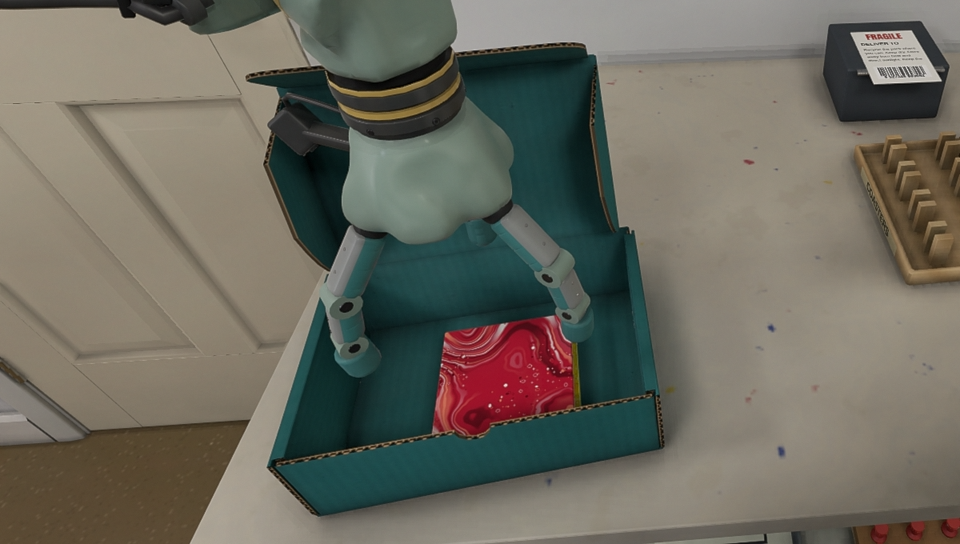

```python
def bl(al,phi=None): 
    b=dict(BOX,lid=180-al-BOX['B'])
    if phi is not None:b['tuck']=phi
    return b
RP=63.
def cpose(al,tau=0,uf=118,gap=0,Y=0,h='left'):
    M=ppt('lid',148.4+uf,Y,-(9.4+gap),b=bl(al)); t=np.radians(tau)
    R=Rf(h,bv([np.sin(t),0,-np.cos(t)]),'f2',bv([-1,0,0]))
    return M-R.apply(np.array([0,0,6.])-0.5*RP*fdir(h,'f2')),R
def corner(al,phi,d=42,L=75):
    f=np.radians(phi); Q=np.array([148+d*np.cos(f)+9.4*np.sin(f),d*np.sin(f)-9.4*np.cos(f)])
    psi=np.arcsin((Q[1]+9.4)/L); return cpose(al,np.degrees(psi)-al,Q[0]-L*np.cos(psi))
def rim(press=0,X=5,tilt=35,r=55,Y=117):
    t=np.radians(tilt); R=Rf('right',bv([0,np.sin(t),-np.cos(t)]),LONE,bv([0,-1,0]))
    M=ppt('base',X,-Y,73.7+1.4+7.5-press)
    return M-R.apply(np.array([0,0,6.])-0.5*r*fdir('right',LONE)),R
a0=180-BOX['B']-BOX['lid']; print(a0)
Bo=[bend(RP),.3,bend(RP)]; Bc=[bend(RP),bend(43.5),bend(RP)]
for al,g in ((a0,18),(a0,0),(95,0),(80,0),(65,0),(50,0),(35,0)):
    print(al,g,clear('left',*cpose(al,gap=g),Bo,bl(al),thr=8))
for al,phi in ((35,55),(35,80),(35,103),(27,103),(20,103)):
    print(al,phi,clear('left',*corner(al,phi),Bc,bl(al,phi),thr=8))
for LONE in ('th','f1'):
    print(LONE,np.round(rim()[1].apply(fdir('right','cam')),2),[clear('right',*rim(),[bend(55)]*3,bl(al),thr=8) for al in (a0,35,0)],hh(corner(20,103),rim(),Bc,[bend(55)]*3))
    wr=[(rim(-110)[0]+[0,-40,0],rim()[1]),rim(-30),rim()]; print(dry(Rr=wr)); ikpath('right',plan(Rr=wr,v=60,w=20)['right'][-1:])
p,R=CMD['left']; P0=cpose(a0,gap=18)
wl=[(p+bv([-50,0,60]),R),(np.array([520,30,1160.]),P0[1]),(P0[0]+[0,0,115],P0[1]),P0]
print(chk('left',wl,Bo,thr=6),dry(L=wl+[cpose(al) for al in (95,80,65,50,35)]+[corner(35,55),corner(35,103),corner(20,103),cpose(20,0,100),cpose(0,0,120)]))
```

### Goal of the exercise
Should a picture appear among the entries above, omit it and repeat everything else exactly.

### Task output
```python
def bl(al,phi=None): 
    b=dict(BOX,lid=180-al-BOX['B'])
    if phi is not None:b['tuck']=phi
    return b
RP=63.
def cpose(al,tau=0,uf=118,gap=0,Y=0,h='left'):
    M=ppt('lid',148.4+uf,Y,-(9.4+gap),b=bl(al)); t=np.radians(tau)
    R=Rf(h,bv([np.sin(t),0,-np.cos(t)]),'f2',bv([-1,0,0]))
    return M-R.apply(np.array([0,0,6.])-0.5*RP*fdir(h,'f2')),R
def corner(al,phi,d=42,L=75):
    f=np.radians(phi); Q=np.array([148+d*np.cos(f)+9.4*np.sin(f),d*np.sin(f)-9.4*np.cos(f)])
    psi=np.arcsin((Q[1]+9.4)/L); return cpose(al,np.degrees(psi)-al,Q[0]-L*np.cos(psi))
def rim(press=0,X=5,tilt=35,r=55,Y=117):
    t=np.radians(tilt); R=Rf('right',bv([0,np.sin(t),-np.cos(t)]),LONE,bv([0,-1,0]))
    M=ppt('base',X,-Y,73.7+1.4+7.5-press)
    return M-R.apply(np.array([0,0,6.])-0.5*r*fdir('right',LONE)),R
a0=180-BOX['B']-BOX['lid']; print(a0)
Bo=[bend(RP),.3,bend(RP)]; Bc=[bend(RP),bend(43.5),bend(RP)]
for al,g in ((a0,18),(a0,0),(95,0),(80,0),(65,0),(50,0),(35,0)):
    print(al,g,clear('left',*cpose(al,gap=g),Bo,bl(al),thr=8))
for al,phi in ((35,55),(35,80),(35,103),(27,103),(20,103)):
    print(al,phi,clear('left',*corner(al,phi),Bc,bl(al,phi),thr=8))
for LONE in ('th','f1'):
    print(LONE,np.round(rim()[1].apply(fdir('right','cam')),2),[clear('right',*rim(),[bend(55)]*3,bl(al),thr=8) for al in (a0,35,0)],hh(corner(20,103),rim(),Bc,[bend(55)]*3))
    wr=[(rim(-110)[0]+[0,-40,0],rim()[1]),rim(-30),rim()]; print(dry(Rr=wr)); ikpath('right',plan(Rr=wr,v=60,w=20)['right'][-1:])
p,R=CMD['left']; P0=cpose(a0,gap=18)
wl=[(p+bv([-50,0,60]),R),(np.array([520,30,1160.]),P0[1]),(P0[0]+[0,0,115],P0[1]),P0]
print(chk('left',wl,Bo,thr=6),dry(L=wl+[cpose(al) for al in (95,80,65,50,35)]+[corner(35,55),corner(35,103),corner(20,103),cpose(20,0,100),cpose(0,0,120)]))
```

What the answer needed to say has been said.